Bayreuth feiert 2026 ein großes Jubiläum. Die Richard-Wagner-Festspiele werden 150 Jahre alt. Die Stadt will daraus mehr machen als eine Festspielzeit. Bayreuth soll ein Gesamtkunstwerk werden.
Das Programm läuft über das ganze Jahr. Es reicht weit über das Festspielhaus hinaus. Auch die Innenstadt wird einbezogen.
Früh sei klar gewesen, dass dieses Jahr besonders werden müsse. Regierungspräsident Florian Luderschmid betonte, dass nicht nur das Festspielhaus im Fokus stehe. Wichtig sei vor allem die ganze Stadt. Der Freistaat Bayern steuert dafür 300.000 Euro bei.

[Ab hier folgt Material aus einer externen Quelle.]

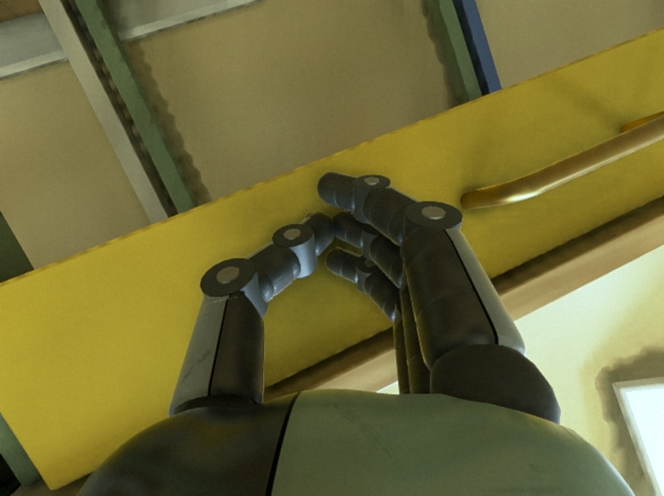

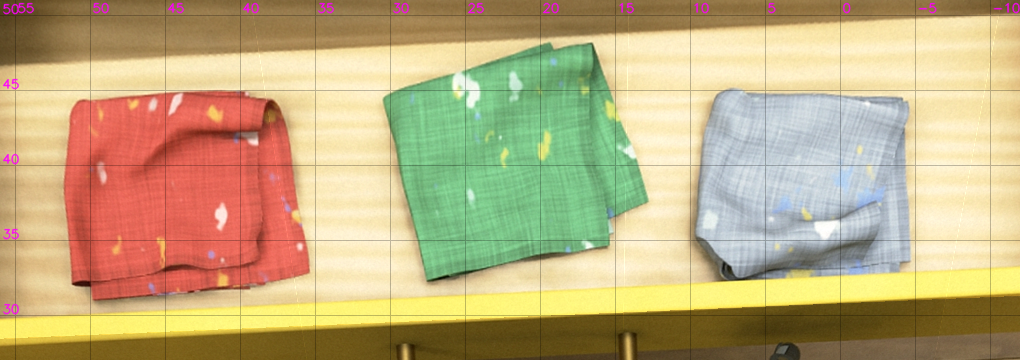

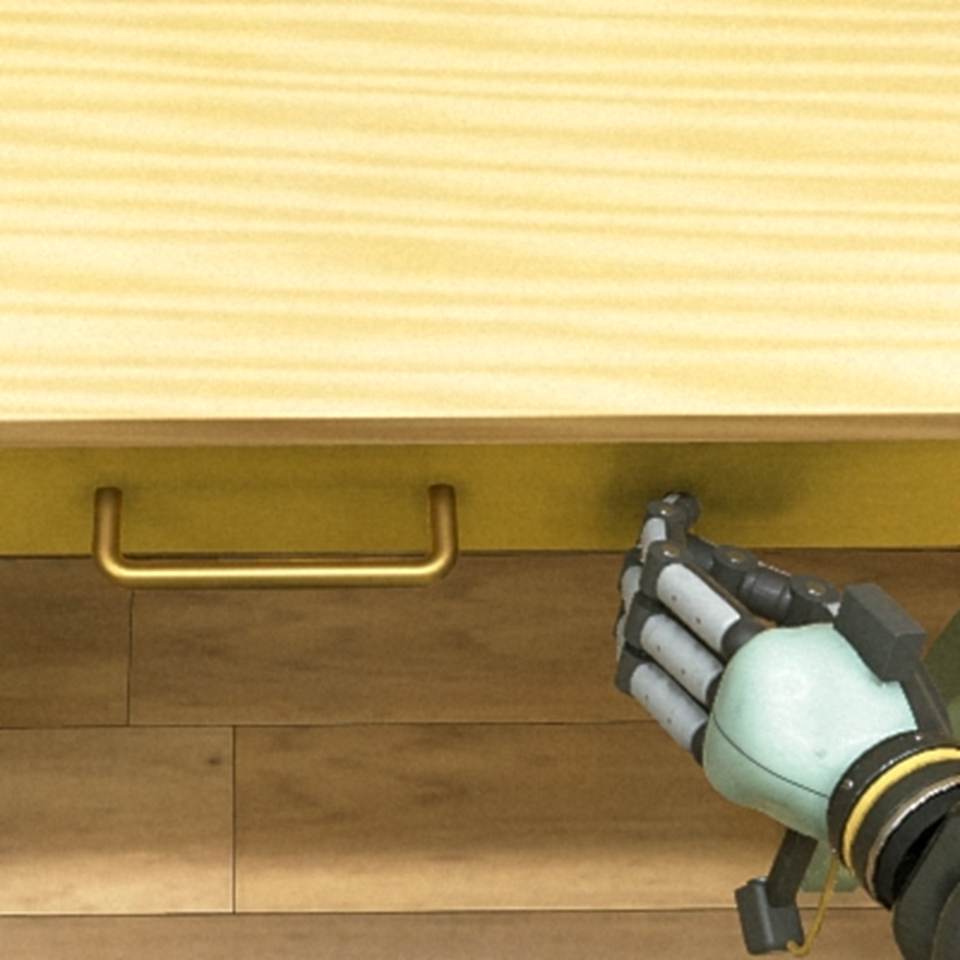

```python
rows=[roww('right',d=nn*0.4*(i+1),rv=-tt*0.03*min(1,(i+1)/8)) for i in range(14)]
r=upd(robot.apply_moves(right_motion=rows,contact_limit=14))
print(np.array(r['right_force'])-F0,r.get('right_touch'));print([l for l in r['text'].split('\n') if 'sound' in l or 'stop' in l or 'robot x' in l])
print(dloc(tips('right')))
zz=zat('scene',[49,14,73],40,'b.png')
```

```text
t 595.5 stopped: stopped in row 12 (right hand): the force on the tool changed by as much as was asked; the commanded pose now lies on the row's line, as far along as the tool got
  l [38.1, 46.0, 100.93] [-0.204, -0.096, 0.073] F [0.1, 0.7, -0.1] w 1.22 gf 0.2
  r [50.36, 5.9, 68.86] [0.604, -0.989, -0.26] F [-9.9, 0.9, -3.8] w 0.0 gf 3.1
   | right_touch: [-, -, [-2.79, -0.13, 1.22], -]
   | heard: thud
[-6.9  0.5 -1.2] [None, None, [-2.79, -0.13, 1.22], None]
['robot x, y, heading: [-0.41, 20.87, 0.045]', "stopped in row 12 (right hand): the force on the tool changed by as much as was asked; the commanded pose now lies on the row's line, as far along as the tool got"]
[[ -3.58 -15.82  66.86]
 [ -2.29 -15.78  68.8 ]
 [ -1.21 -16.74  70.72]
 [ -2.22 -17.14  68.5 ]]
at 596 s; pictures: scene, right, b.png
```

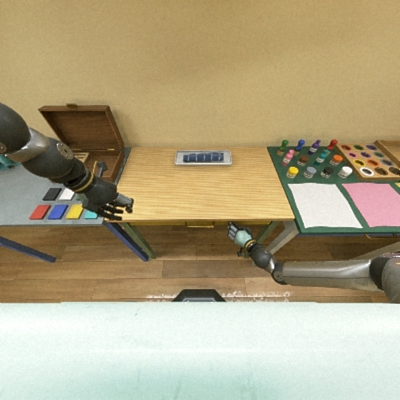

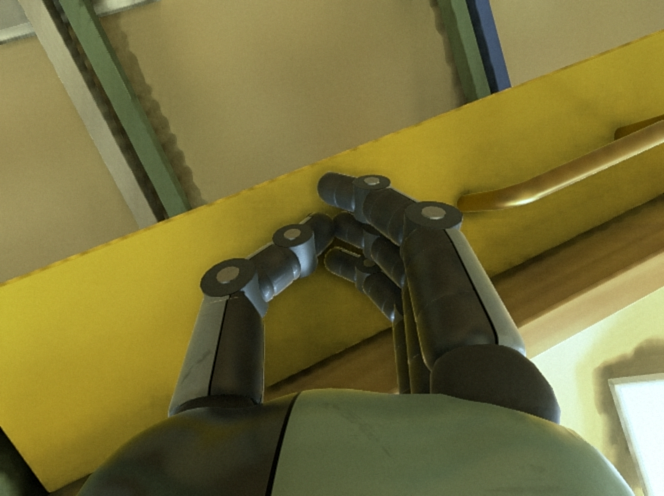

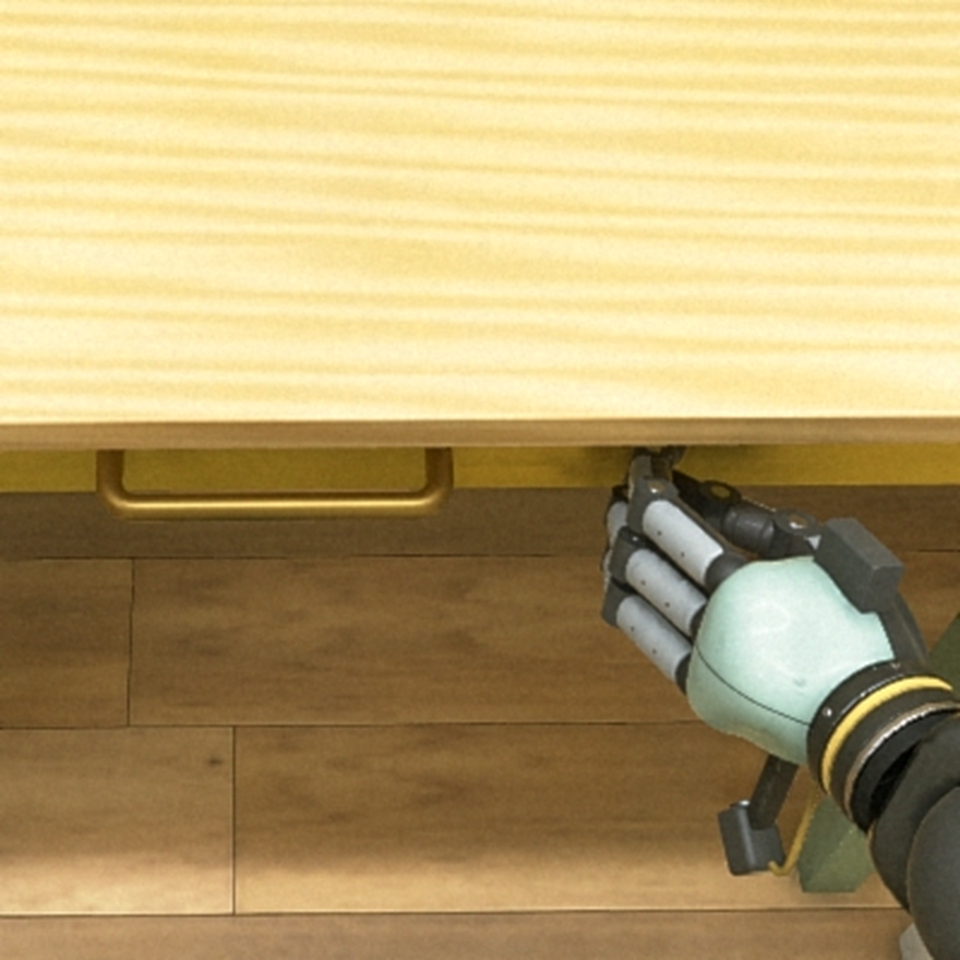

Insgesamt stehen rund 1,5 Millionen Euro zur Verfügung. Ein großer Teil kommt von der Oberfrankenstiftung. Etwa eine knappe Million Euro geht direkt an die Stadt. Weitere Mittel fließen an die Festspiele. Auch das Richard-Wagner-Museum feiert ein Jubiläum - 50 Jahre.
Die Stadt unterstützt im Jubiläumsjahr mehr als 150 Veranstaltungen. Ziel ist ein Programm für alle. Es soll ein „bunter Strauß“ an Formaten entstehen.
Kulturreferentin Eva Bär sprach von intensiver Vorarbeit. Ein Jahr Planung liege hinter dem Team. Es habe viele Hürden gegeben. Ziel sei es gewesen, neue Wege zu gehen. Das Gesamtkunstwerk entstehe nicht nur inhaltlich und künstlerisch. Entscheidend sei die Zusammenarbeit. Nur gemeinsam lasse sich das Projekt umsetzen.
Drei große Veranstaltungen organisiert die Stadt selbst. Geplant sind ein Straßenfest, eine Festmeile und eine Lange Nacht der Kultur.
Das Straßenfest findet am 23. Mai statt. Es erinnert an den 22. Mai 1872. An diesem Tag wurde der Grundstein für das Festspielhaus gelegt. Entlang der Richard-Wagner-Straße soll Wagners Leben erzählt werden. Die Straße soll belebt und neu erlebt werden.
Jubiläumsmanager Florian André Unterburger betonte, dass alle Kulturschaffenden eingebunden werden sollen. Der Blick solle sich vom Grünen Hügel in die ganze Stadt richten.
Auch die Zusammenarbeit mit dem Festspielhaus laufe gut, sagte Bär.
Erste Projekte sind bereits gestartet. Das Sinfonieorchester der Universität Bayreuth zeigte das Konzert „Nachhall aus Walhall“. Gespielt wurde Filmmusik mit Wagner-Bezug. Zudem eröffnete das neue „ArtLab“ im Jean-Paul-ArtSpace. Die Stadt hat die Räume bis Ende Oktober angemietet. Sie stehen als offene Werkstatt für Kunst und Kultur zur Verfügung.
Begleitend zum Jubiläum ging eine neue Webseite online. Unter www.festival150.com finden sich aktuelle Informationen und Programmpunkte. Weitere Termine sollen folgen.
Bayreuth will 2026 zeigen, welche Kraft Kultur entfalten kann. Nicht nur auf dem Hügel. Sondern in der ganzen Stadt.